I’ve always been a fairly lonely and introverted person. Being in the organisation provided me with the illusion of friendships and community, but nothing more. I realised ultimately that I would have to desert the sect to find real companions, rather than subject myself to being in an abusive relationship with ‘the Organisation’. Since leaving, I have made progress in this respect. Refocusing my life away from politics has helped. I further developed my love of country music, which helped get me through a lot of unhappiness when I was in the organisation, and I have even managed to find a Facebook community of people who share my appreciation of this art form. It is an entirely virtual community, but I find more value in it than any of the cult relationships I enjoyed in the IMT. My relationship with these people is based on a shared love of an art form, rather than simply sharing the same political opinions. It’s better than nothing. I get a tremendous amount of satisfaction out of interacting with people 3000 miles away about my favourite country singers. It is highly unusual for a black British guy from East London to have any interest in American country music, associated with white people from the American South, many of whom are quite conservative and even racist. I am aware that this is idiosyncratic, but I do not feel the slightest guilt. This is who I am and I am happy to stand aside from the herd and proudly proclaim my love of country music. What a change from having endless and surreal arguments over whether or not the USSR was a ‘workers’ state’! I feel more kinship with these people than with the corrupt sect I was once a member of.

I recently joined the Conservative Party, after much trepidation. It would probably have been more sensible to stay out of any political organisation for the foreseeable future after my dispiriting experience in the IMT. This was my initial plan, but the impending fall of Boris Johnson has made me realise how much I want to vote for the next Prime Minister. I am also coming to terms with the fact that I have always been, deep down, some sort of liberal-conservative, and always will be. Two and a half years of Trotskyist brainwashing wasn’t enough to change that. The wonderful thing about being in a mainstream political organisation is that there is no pressure on an ordinary member to think a certain way, or read certain ‘approved’ texts, or even to get involved with any ‘activism’. There is no pressure on me to go to canvassing events, attend conference, or even turn up to local meetings of the constituency party. There are no bigoted ‘full-timer’ activists turning up to my door to interrogate me about my opinions or to subject me to ‘struggle sessions’ to force me into conformity with the party line. I can openly criticise Boris Johnson or other Tory ‘big beasts’ on social media and elsewhere, and not be expelled. I can get away with doing diddly-squat. I don’t ever have to physically meet up with other party members. All I have to do to maintain my membership is pay subs. How different this is to the IMT, or any other Trotskyist cult. These people will simultaneously insist that ‘We are just like every other organisation.’

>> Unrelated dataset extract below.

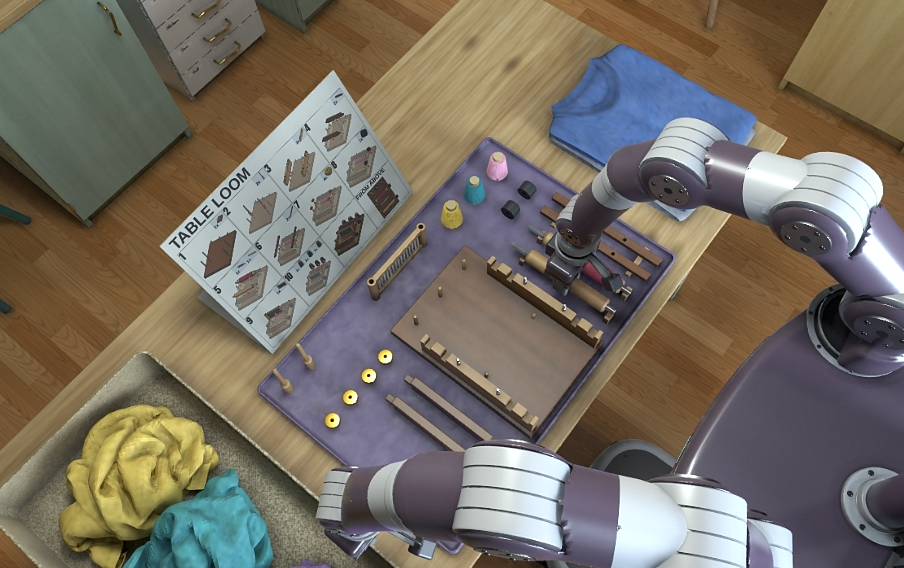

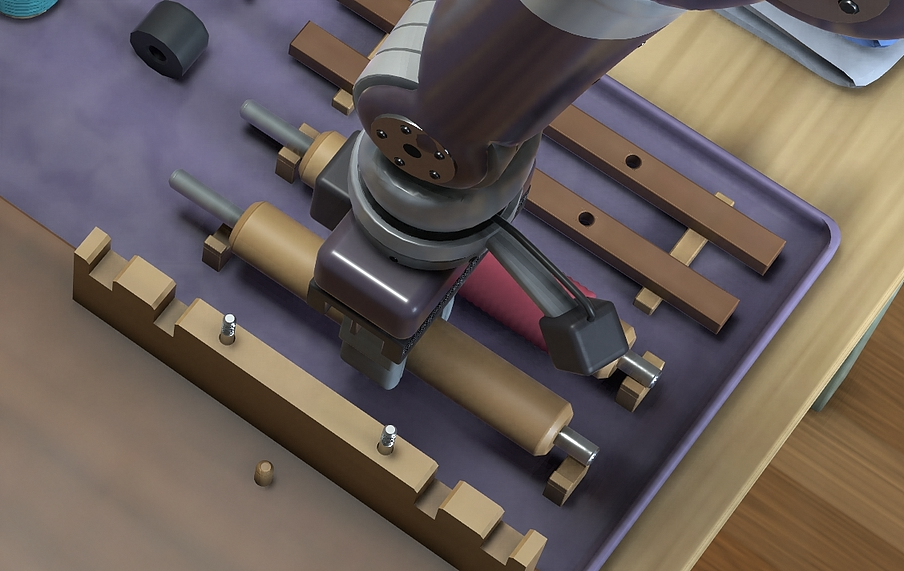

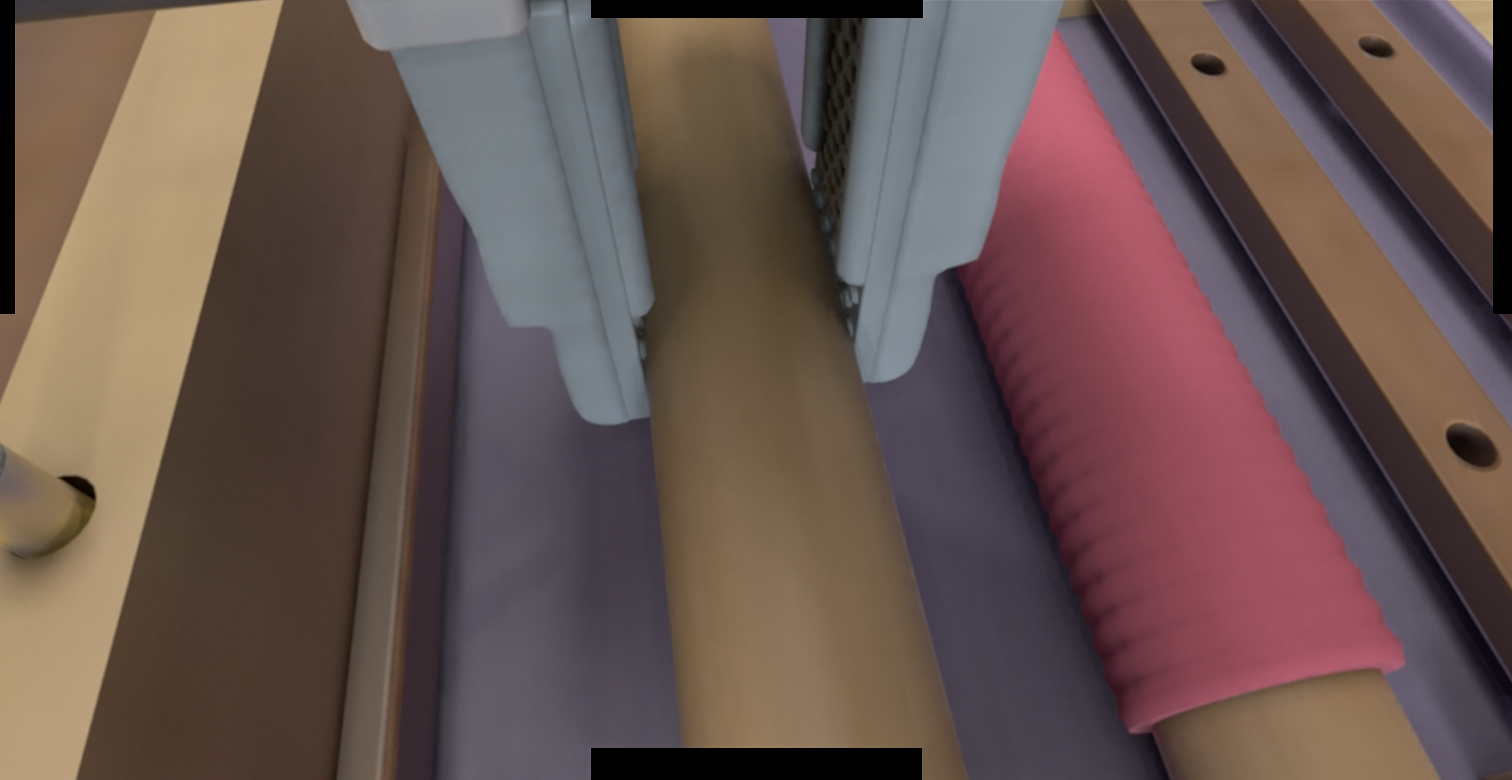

It is so much better to be alone than to be in bad company. I would not return to the IMT even if I was paid – not that they want me back anyway. I would rather be by myself and shunned by the herd, than be part of a false community, fighting for false ideals and seeking to destroy everything I hold dear – individual freedom, critical thought and the open society. I now finally accept that socialism and individualism cannot be reconciled, and that Marxism will always mean tyranny. I hope that the people I left behind in the IMT will come to these conclusions as well.